EP by Godsmack
- Released: March 16, 2004
- Recorded: 2003
- Studio: Avex Honolulu Studios (Honolulu, Hawaii)
- Genre: Acoustic rock
- Length: 29:57
- Labels: Universal; Republic;
- Producers: Sully Erna; David Bottrill;

Godsmack chronology
| Faceless (2003) | The Other Side (2004) | IV (2006) |

Singles from The Other Side
- "Running Blind" Released: February 29, 2004; "Touché" Released: July 13, 2004;

= The Other Side (Godsmack EP) =

The Other Side is an acoustic EP by American rock band Godsmack, released on March 16, 2004. It includes several previously released songs re-recorded as acoustic versions, as well as three new acoustic tracks.

One new song, "Touché", featured Godsmack's first guitarist, Lee Richards, as well as John Kosco, who were at that time in the now defunct band Dropbox. The other two new acoustic tracks are "Running Blind" and "Voices" which are old songs that vocalist Sully Erna wrote but never recorded.

Professional ratings
Review scores
| Source | Rating |
| Allmusic | Star |
| Blender | Star |
| Entertainment Weekly | Positive |
| Rolling Stone | Star |

==Recording==
According to Sully Erna, the band decided to do an acoustic record because they have always messed around with acoustic versions of their music and gotten great reactions to it. "Reworking the songs this way shows a different side of the band."

The Other Side was recorded in a Hawaiian studio with producer David Bottrill, who has worked with the group on "I Stand Alone", and on their third studio album, Faceless.

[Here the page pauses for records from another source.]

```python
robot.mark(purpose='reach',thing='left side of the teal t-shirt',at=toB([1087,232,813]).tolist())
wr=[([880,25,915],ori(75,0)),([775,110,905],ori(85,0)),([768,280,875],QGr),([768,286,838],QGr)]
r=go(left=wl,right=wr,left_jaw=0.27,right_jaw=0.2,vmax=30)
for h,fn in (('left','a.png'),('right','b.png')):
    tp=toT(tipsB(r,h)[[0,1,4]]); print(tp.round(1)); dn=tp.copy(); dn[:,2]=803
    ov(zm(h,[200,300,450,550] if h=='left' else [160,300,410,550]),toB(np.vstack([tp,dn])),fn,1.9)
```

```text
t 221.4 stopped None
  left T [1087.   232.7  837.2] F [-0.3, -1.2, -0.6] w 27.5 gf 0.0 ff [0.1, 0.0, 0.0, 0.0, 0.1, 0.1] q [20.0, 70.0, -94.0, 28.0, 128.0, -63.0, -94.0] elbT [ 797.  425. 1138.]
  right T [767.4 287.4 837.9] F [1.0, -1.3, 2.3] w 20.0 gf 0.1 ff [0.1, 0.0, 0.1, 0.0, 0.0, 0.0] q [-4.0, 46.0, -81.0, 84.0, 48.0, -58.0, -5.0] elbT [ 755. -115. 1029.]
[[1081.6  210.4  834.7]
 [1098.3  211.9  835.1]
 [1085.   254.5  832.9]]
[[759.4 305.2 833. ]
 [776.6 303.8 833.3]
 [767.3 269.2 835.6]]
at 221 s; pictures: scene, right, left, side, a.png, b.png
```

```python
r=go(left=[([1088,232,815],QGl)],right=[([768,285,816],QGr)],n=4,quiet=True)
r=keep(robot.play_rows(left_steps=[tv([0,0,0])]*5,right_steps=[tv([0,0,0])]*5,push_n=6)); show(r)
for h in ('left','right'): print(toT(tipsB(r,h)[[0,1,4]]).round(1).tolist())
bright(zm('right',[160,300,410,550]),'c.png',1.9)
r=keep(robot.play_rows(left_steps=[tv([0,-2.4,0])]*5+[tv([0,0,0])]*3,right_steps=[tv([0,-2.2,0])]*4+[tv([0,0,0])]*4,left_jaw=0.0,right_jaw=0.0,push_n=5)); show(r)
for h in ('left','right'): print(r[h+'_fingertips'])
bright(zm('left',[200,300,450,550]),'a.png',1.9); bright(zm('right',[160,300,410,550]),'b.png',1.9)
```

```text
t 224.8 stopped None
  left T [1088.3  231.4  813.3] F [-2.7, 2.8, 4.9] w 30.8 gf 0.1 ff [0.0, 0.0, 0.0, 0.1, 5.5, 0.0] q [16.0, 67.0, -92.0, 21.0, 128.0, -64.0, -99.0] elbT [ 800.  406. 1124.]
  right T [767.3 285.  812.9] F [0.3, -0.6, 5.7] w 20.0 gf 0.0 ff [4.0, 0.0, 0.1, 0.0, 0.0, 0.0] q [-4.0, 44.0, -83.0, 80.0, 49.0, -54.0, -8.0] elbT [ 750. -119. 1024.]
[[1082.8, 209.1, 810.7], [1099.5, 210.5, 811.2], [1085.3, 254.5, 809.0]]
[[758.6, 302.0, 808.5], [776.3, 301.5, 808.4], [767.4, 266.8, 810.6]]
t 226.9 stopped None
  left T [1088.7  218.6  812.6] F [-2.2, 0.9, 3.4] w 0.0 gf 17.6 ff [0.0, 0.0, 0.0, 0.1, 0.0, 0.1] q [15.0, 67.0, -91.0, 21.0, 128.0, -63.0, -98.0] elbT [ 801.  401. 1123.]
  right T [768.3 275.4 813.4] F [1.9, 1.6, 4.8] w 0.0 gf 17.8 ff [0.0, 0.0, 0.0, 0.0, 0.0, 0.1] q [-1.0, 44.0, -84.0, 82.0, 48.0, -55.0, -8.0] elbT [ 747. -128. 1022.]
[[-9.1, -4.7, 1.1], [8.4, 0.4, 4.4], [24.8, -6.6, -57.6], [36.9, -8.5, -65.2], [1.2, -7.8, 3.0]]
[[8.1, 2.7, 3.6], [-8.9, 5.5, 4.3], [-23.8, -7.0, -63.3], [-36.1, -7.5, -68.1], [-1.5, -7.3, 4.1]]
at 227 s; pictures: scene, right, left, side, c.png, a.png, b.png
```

==Commercial performance==
The Other Side debuted at number five on the Billboard 200, selling 98,000 copies in its first week, and the album would go on to sell over half million copies in the United States. The album has been certified Gold by the Recording Industry Association of America (RIAA), with excess sales of 500,000 copies.

==Track listing==

| No. | Title | Writer(s) | Length |
|---|---|---|---|
| 1. | "Running Blind" |  | 4:00 |
| 2. | "Realign" |  | 4:23 |
| 3. | "Touché" (featuring John Kosco and Lee Richards) | Erna; Kosco; Richards; | 3:38 |
| 4. | "Voices" |  | 3:45 |
| 5. | "Keep Away" |  | 4:50 |
| 6. | "Spiral" |  | 5:21 |
| 7. | "Awake" |  | 3:58 |
| Total length: |  |  | 29:57 |

==Personnel==
Godsmack
- Sully Erna – vocals, acoustic guitar, producer
- Tony Rombola – acoustic guitar, backing vocals
- Robbie Merrill – bass
- Shannon Larkin – drums, percussion

Additional personnel
- David Bottrill – mixing
- P. R. Brown – art direction, design, cover photo
- Troy Gonzalez – assistant engineer
- Kent Hertz – engineer
- Dave Homcy – studio photography
- John Kosco – vocals (track 3)
- Bob Ludwig – mastering
- Lee Richards – guitar (track 3)
- Ben Sanders – mixing assistant

==Charts==

===Weekly charts===

Weekly chart performance for The Other Side
| Chart (2004) | Peak position |
|---|---|
| US Billboard 200 | 5 |

===Year-end charts===

Year-end chart performance for The Other Side
| Chart (2004) | Position |
|---|---|
| US Billboard 200 | 180 |

==Certifications==

Certifications and sales for The Other Side
| Region | Certification | Certified units/sales |
| United States (RIAA) | Gold | 500,000^{^} |
^{^} Shipments figures based on certification alone.